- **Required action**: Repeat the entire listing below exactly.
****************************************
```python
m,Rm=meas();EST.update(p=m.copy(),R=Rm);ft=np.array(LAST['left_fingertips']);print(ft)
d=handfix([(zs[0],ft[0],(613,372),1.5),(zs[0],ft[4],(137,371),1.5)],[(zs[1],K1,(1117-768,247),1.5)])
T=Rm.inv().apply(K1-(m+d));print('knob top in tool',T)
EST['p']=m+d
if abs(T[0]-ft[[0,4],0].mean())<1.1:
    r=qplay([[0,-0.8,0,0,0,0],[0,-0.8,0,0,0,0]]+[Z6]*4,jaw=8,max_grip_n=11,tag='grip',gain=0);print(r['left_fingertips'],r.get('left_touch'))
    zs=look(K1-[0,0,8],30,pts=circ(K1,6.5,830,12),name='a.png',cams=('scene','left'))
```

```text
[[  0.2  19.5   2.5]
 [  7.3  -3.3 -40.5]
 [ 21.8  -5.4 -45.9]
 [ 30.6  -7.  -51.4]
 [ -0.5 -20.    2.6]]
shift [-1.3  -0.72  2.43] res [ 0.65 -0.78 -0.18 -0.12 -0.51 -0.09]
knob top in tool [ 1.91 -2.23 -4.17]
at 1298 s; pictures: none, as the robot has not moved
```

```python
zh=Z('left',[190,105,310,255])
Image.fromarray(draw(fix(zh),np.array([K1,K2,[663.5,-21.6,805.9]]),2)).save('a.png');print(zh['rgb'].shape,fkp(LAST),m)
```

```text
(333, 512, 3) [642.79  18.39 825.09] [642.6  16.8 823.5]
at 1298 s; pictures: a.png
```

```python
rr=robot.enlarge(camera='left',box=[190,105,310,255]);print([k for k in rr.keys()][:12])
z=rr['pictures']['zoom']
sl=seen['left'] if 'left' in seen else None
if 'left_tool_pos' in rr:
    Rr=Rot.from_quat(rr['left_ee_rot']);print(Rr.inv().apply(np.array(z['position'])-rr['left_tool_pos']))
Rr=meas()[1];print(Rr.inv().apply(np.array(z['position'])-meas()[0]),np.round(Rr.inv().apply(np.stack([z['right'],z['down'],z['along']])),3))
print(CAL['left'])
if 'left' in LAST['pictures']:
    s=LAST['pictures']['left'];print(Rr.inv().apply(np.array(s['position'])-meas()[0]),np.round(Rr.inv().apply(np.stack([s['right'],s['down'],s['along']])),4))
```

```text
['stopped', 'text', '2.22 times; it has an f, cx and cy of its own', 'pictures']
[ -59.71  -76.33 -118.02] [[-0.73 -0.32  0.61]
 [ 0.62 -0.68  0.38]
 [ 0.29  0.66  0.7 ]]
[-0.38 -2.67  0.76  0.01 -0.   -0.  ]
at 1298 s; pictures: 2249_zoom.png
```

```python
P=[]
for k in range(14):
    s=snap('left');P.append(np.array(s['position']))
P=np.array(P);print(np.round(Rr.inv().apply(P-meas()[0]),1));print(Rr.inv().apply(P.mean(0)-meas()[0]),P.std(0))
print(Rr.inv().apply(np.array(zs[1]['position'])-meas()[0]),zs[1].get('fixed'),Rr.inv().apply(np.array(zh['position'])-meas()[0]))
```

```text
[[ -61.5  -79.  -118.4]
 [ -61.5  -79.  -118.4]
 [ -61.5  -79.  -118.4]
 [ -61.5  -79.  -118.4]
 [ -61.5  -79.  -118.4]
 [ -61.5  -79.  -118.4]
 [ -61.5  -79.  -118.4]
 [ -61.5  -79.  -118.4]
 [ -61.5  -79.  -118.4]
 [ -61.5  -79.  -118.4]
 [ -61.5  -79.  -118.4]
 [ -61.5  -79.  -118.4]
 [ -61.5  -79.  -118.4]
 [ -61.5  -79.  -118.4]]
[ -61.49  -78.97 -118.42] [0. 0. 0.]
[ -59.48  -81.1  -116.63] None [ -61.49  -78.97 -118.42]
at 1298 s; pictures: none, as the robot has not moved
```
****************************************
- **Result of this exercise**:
```python
m,Rm=meas();EST.update(p=m.copy(),R=Rm);ft=np.array(LAST['left_fingertips']);print(ft)
d=handfix([(zs[0],ft[0],(613,372),1.5),(zs[0],ft[4],(137,371),1.5)],[(zs[1],K1,(1117-768,247),1.5)])
T=Rm.inv().apply(K1-(m+d));print('knob top in tool',T)
EST['p']=m+d
if abs(T[0]-ft[[0,4],0].mean())<1.1:
    r=qplay([[0,-0.8,0,0,0,0],[0,-0.8,0,0,0,0]]+[Z6]*4,jaw=8,max_grip_n=11,tag='grip',gain=0);print(r['left_fingertips'],r.get('left_touch'))
    zs=look(K1-[0,0,8],30,pts=circ(K1,6.5,830,12),name='a.png',cams=('scene','left'))
```

```text
[[  0.2  19.5   2.5]
 [  7.3  -3.3 -40.5]
 [ 21.8  -5.4 -45.9]
 [ 30.6  -7.  -51.4]
 [ -0.5 -20.    2.6]]
shift [-1.3  -0.72  2.43] res [ 0.65 -0.78 -0.18 -0.12 -0.51 -0.09]
knob top in tool [ 1.91 -2.23 -4.17]
at 1298 s; pictures: none, as the robot has not moved
```

```python
zh=Z('left',[190,105,310,255])
Image.fromarray(draw(fix(zh),np.array([K1,K2,[663.5,-21.6,805.9]]),2)).save('a.png');print(zh['rgb'].shape,fkp(LAST),m)
```

```text
(333, 512, 3) [642.79  18.39 825.09] [642.6  16.8 823.5]
at 1298 s; pictures: a.png
```

```python
rr=robot.enlarge(camera='left',box=[190,105,310,255]);print([k for k in rr.keys()][:12])
z=rr['pictures']['zoom']
sl=seen['left'] if 'left' in seen else None
if 'left_tool_pos' in rr:
    Rr=Rot.from_quat(rr['left_ee_rot']);print(Rr.inv().apply(np.array(z['position'])-rr['left_tool_pos']))
Rr=meas()[1];print(Rr.inv().apply(np.array(z['position'])-meas()[0]),np.round(Rr.inv().apply(np.stack([z['right'],z['down'],z['along']])),3))
print(CAL['left'])
if 'left' in LAST['pictures']:
    s=LAST['pictures']['left'];print(Rr.inv().apply(np.array(s['position'])-meas()[0]),np.round(Rr.inv().apply(np.stack([s['right'],s['down'],s['along']])),4))
```

```text
['stopped', 'text', '2.22 times; it has an f, cx and cy of its own', 'pictures']
[ -59.71  -76.33 -118.02] [[-0.73 -0.32  0.61]
 [ 0.62 -0.68  0.38]
 [ 0.29  0.66  0.7 ]]
[-0.38 -2.67  0.76  0.01 -0.   -0.  ]
at 1298 s; pictures: 2249_zoom.png
```

```python
P=[]
for k in range(14):
    s=snap('left');P.append(np.array(s['position']))
P=np.array(P);print(np.round(Rr.inv().apply(P-meas()[0]),1));print(Rr.inv().apply(P.mean(0)-meas()[0]),P.std(0))
print(Rr.inv().apply(np.array(zs[1]['position'])-meas()[0]),zs[1].get('fixed'),Rr.inv().apply(np.array(zh['position'])-meas()[0]))
```

```text
[[ -61.5  -79.  -118.4]
 [ -61.5  -79.  -118.4]
 [ -61.5  -79.  -118.4]
 [ -61.5  -79.  -118.4]
 [ -61.5  -79.  -118.4]
 [ -61.5  -79.  -118.4]
 [ -61.5  -79.  -118.4]
 [ -61.5  -79.  -118.4]
 [ -61.5  -79.  -118.4]
 [ -61.5  -79.  -118.4]
 [ -61.5  -79.  -118.4]
 [ -61.5  -79.  -118.4]
 [ -61.5  -79.  -118.4]
 [ -61.5  -79.  -118.4]]
[ -61.49  -78.97 -118.42] [0. 0. 0.]
[ -59.48  -81.1  -116.63] None [ -61.49  -78.97 -118.42]
at 1298 s; pictures: none, as the robot has not moved
```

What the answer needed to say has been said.